The volume also contains a chronological list of the principal external events of Sade’s life, a Foreword by the translators, a Preface by the publisher, as well as two essays by Jean Paulhan and Maurice Blanchot, which were landmarks in the twentieth century rehabilitation of Sade in his native France as one of the neglected glories of that already richly endowed nation.

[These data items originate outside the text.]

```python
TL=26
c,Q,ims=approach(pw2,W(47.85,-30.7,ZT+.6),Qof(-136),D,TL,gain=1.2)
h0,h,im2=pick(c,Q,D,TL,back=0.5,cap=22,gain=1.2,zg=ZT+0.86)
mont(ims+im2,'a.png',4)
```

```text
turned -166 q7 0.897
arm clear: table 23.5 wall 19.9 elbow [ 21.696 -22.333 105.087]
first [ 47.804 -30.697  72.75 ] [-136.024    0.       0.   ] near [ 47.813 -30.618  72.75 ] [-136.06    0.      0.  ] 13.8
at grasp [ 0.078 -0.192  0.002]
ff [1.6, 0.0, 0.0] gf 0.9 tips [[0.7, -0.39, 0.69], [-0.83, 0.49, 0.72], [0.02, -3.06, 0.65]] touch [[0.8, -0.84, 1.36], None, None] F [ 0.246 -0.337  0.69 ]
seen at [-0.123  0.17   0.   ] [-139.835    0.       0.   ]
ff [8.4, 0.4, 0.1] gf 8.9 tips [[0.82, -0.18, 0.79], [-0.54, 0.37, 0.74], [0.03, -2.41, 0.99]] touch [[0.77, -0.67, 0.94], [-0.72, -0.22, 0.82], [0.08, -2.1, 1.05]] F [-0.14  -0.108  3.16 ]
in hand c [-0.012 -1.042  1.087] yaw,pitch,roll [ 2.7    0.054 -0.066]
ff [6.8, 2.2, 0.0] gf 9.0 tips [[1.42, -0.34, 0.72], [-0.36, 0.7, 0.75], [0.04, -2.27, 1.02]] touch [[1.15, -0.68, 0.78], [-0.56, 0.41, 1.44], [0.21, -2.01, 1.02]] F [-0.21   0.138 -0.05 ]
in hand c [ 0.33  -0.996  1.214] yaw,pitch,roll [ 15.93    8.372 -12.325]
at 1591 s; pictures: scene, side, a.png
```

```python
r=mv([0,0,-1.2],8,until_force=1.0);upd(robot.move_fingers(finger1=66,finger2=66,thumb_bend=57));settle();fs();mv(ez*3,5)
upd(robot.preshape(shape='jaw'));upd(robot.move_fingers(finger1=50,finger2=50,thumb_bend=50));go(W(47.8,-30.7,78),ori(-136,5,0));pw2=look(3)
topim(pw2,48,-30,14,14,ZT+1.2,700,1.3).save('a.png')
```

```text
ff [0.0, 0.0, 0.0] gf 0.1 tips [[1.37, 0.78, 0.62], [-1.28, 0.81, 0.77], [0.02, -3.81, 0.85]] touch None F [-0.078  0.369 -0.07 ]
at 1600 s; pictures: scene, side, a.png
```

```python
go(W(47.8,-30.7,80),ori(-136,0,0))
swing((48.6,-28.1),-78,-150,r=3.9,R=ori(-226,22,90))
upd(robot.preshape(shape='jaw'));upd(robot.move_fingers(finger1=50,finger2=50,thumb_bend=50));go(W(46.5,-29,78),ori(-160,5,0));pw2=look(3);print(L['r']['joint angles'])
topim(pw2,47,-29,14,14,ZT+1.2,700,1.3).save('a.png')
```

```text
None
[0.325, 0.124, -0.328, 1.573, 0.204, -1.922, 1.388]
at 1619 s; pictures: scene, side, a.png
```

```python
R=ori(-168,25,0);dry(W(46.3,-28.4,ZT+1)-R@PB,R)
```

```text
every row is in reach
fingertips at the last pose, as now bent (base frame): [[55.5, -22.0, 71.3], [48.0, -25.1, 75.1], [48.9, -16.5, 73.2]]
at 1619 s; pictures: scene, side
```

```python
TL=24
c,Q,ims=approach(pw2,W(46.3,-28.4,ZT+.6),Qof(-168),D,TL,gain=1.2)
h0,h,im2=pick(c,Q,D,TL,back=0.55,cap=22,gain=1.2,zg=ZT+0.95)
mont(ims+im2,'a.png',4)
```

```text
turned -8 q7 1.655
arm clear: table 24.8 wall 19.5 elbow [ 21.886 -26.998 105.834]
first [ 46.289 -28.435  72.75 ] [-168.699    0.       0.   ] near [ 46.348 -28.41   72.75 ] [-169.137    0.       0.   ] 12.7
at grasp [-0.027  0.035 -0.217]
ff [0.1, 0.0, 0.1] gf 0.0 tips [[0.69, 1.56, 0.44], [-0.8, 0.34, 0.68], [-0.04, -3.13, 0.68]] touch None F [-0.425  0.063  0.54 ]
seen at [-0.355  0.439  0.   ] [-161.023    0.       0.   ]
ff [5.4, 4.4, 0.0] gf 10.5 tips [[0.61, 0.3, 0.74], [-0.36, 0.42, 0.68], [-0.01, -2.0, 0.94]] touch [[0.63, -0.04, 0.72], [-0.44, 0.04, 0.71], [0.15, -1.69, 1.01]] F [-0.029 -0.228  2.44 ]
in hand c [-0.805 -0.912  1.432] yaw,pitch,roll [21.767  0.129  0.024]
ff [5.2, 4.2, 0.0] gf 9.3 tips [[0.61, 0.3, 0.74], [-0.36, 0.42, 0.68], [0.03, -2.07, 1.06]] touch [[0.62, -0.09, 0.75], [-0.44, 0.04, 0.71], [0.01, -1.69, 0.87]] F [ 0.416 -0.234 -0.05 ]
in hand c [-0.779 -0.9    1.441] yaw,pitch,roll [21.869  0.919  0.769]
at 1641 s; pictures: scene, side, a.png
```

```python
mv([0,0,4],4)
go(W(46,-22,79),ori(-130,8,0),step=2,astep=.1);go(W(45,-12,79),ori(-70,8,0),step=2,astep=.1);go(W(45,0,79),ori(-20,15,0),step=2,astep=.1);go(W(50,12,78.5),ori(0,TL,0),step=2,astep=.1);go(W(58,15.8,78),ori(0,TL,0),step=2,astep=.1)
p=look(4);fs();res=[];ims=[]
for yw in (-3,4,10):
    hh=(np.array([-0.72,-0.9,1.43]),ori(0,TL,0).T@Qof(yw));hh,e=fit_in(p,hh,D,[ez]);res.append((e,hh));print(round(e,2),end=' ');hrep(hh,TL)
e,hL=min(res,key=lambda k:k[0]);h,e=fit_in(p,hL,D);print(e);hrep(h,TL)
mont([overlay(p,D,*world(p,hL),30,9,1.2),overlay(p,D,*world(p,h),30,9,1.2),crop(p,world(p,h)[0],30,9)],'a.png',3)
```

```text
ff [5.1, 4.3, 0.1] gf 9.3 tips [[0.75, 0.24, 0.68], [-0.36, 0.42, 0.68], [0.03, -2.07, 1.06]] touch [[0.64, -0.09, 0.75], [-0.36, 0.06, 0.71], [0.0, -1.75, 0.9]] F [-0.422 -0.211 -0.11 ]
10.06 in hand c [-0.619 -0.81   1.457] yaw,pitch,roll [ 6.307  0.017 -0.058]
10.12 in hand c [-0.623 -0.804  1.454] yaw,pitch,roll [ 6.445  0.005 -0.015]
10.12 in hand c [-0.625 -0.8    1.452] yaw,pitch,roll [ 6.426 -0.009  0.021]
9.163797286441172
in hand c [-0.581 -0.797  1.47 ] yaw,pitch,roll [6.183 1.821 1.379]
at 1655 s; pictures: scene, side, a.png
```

It is easy to see why Sade, after a hundred and fifty years of clandestinity, has been finally brought out into the open again. With the recent development of sexual frankness from André Gide to Proust and Jean Genet, or from D. H. Lawrence to Henry Miller and Norman Mailer, it was to be expected that the Marquis would eventually come into his own as the most concentrated and forceful exponent of the sexual obsession. As far as my reading goes, in his own particular line there is no one to touch him; he ranks as King Phallus. Shut a man up for some thirty years in jails and asylums and, if he does not rot, he is likely to work out such thoughts as he has to their ultimate conclusion. Sade had an obsession and he had ideas about it, and for the better part of his adult life he lived in the sort of confinement that could be imposed on an eighteenth-century French gentleman. He did not go into a decline, his spirit was not broken, and he wrote at such length and with such gusto that one even suspects he enjoyed the transcribing of his erotic dreams as much, or perhaps even more, than he would have enjoyed erotic practice. It has been suggested that all his stories are masturbation fantasies; I doubt whether they would be so vigorous and exultant if they were. My impression is, rather, that they represent a quite exceptional case of verbal and imaginative sublimation. Sade seems to write with his penis, as Renoir said he painted with his. As Blanchot claims, he is the embodiment of an absolute; his books are the apotheosis of obscene graffiti.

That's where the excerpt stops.